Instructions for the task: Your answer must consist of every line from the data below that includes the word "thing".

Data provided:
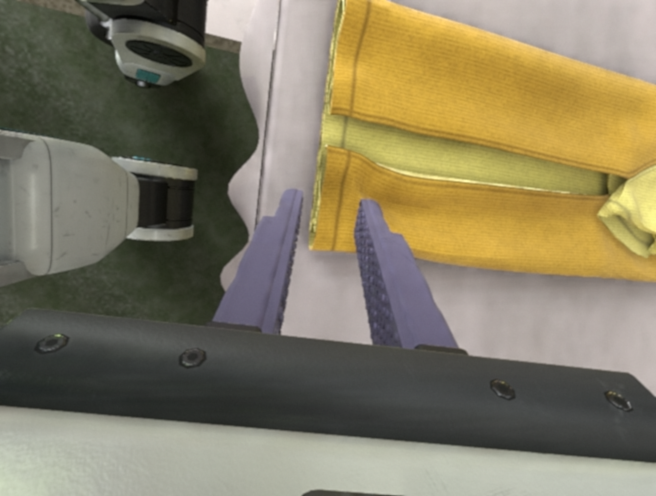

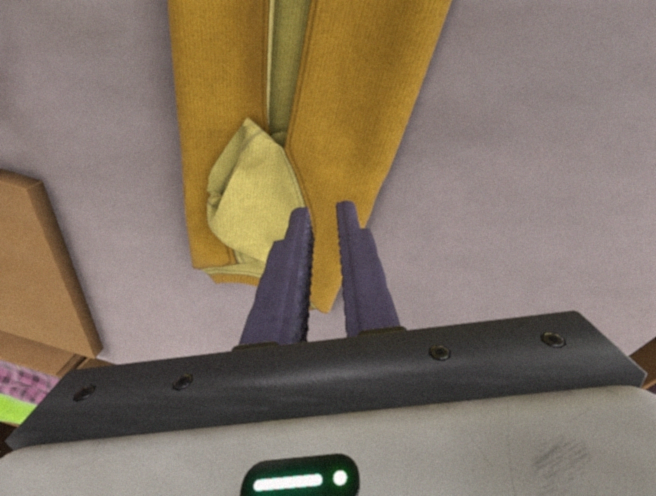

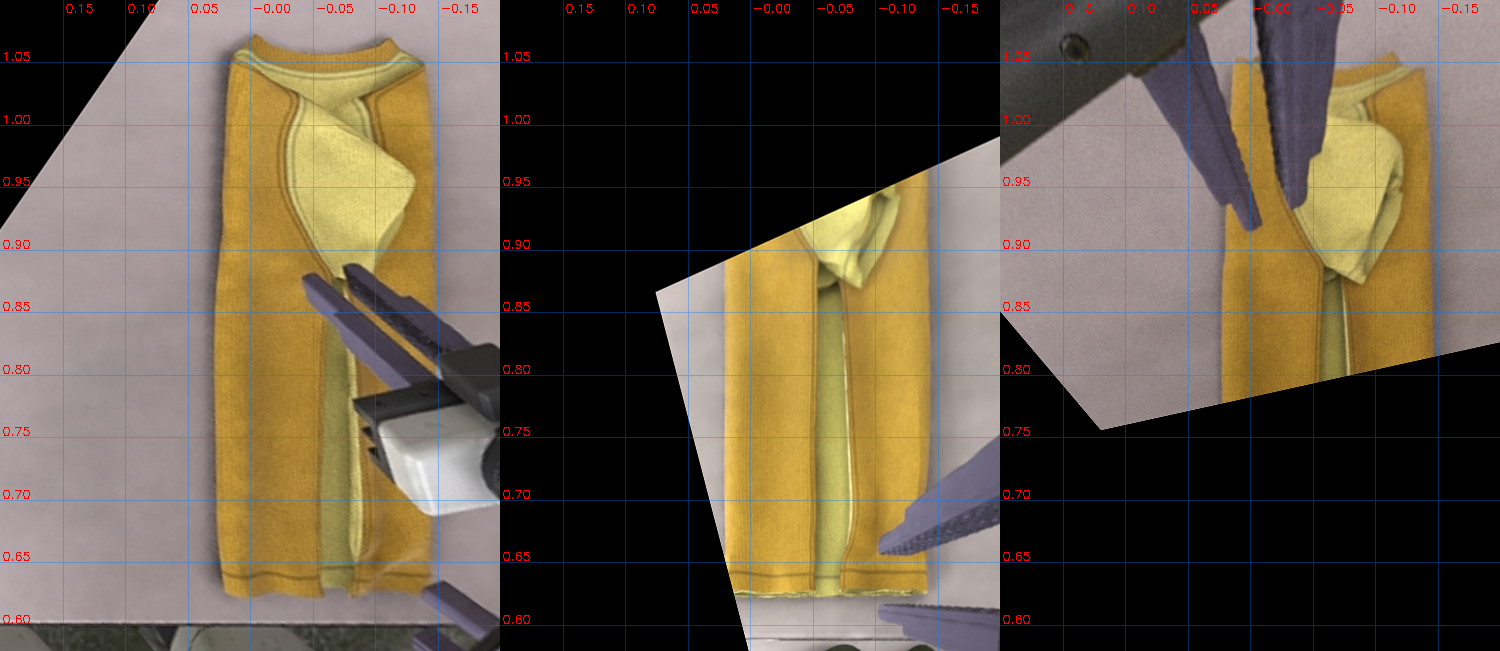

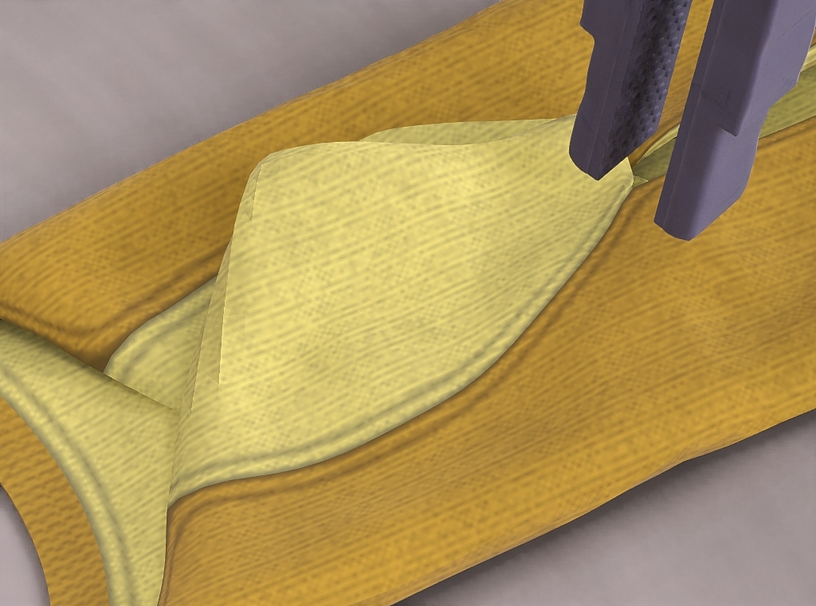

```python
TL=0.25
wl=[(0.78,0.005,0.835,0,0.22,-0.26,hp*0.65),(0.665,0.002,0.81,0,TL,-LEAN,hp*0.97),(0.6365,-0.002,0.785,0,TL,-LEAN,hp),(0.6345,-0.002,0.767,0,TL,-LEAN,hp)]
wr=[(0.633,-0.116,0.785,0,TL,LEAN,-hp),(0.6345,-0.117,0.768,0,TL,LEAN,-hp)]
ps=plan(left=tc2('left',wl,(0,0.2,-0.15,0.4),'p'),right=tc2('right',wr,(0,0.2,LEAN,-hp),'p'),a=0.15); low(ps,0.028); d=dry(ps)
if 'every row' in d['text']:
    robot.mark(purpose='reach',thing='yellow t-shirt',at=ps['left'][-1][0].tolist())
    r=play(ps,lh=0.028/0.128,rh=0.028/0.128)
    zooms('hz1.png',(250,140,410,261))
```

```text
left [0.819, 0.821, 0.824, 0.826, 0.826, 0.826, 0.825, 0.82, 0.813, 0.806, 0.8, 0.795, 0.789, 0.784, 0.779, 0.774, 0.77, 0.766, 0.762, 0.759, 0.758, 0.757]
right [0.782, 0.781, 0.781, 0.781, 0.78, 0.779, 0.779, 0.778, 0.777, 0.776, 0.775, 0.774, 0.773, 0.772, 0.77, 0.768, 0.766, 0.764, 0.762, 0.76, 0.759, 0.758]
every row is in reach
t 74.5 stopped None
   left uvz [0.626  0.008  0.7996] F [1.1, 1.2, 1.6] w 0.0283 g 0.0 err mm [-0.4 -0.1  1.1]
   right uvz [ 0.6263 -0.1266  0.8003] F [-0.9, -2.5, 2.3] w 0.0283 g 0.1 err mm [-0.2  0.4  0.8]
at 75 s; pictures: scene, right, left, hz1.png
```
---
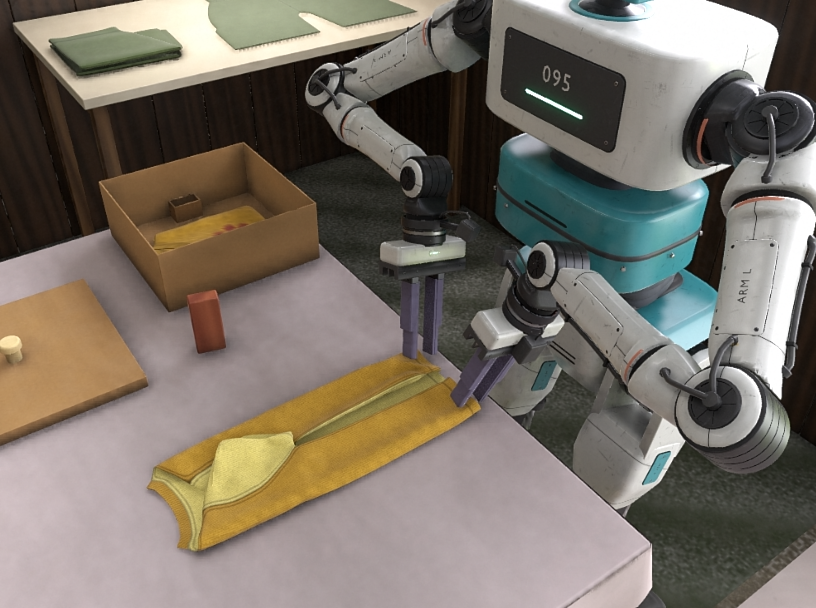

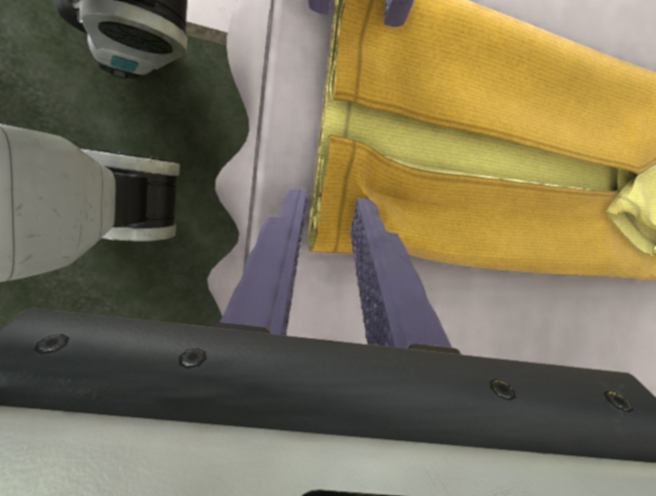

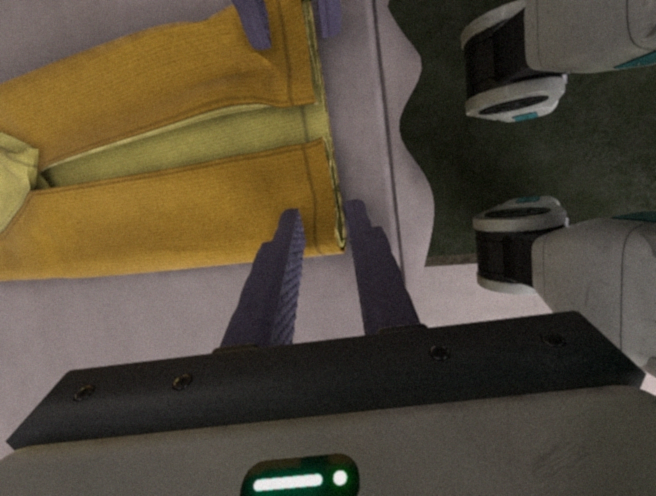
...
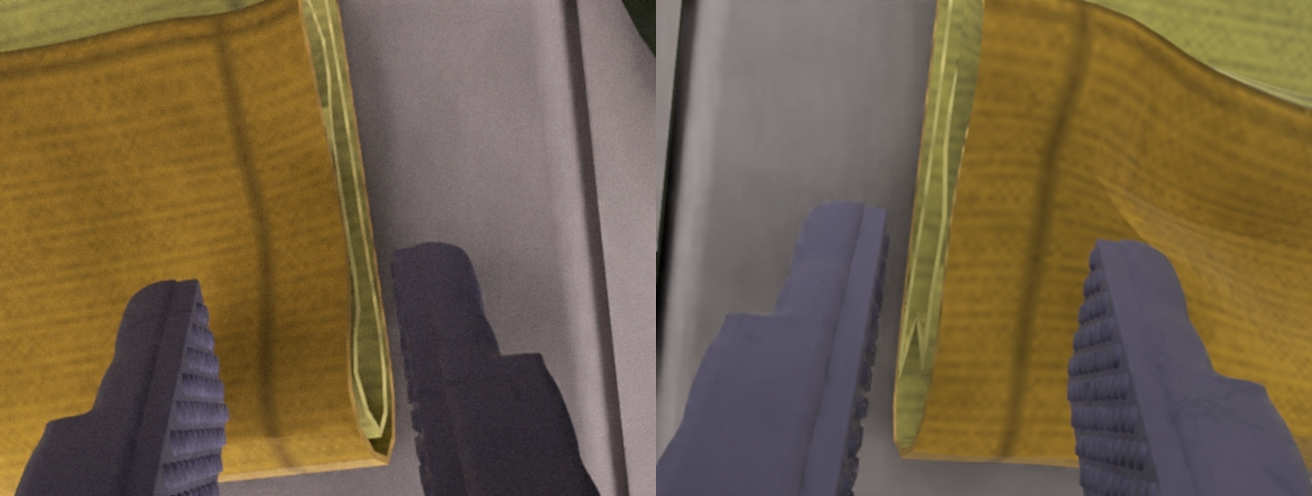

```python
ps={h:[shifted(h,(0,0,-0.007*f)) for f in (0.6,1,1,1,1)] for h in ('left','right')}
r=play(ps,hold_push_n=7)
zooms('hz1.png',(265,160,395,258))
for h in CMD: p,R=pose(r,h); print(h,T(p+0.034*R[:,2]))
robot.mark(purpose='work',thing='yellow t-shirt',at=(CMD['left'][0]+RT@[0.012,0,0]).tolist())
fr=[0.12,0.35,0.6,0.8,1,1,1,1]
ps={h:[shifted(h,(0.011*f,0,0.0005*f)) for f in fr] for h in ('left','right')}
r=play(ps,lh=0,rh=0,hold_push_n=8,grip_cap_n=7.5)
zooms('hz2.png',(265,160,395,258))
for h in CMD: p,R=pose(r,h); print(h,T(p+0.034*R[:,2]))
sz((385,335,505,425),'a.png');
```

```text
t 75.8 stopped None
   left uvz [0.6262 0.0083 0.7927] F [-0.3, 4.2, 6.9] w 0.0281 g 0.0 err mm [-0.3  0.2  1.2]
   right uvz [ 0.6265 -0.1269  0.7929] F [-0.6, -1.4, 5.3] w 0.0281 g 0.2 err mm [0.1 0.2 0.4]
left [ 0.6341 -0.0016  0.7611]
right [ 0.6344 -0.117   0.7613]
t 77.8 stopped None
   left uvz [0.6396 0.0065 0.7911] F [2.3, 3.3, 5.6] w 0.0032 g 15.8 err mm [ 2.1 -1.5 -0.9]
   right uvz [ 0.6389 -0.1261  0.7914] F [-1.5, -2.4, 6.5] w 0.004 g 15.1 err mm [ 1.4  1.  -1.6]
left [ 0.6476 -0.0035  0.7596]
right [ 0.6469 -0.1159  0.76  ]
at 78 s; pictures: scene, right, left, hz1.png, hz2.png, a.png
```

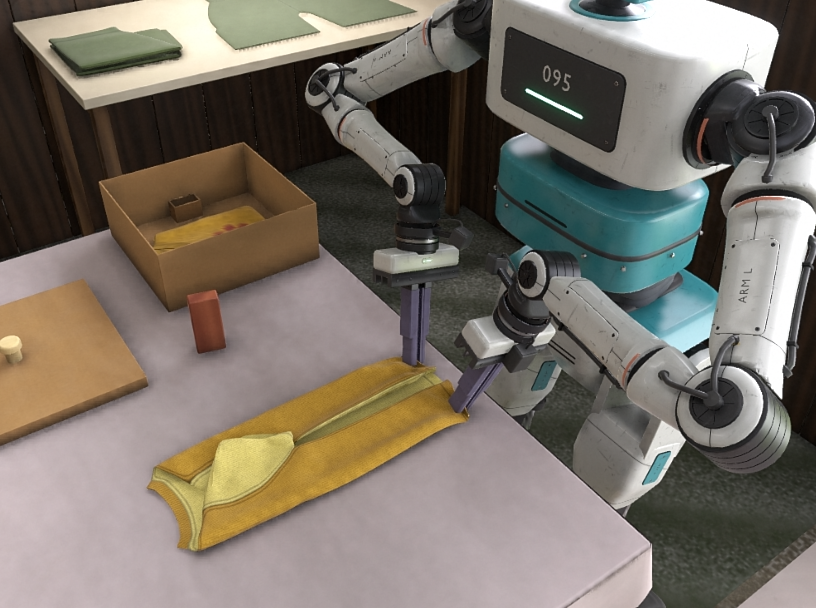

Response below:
    robot.mark(purpose='reach',thing='yellow t-shirt',at=ps['left'][-1][0].tolist())
robot.mark(purpose='work',thing='yellow t-shirt',at=(CMD['left'][0]+RT@[0.012,0,0]).tolist())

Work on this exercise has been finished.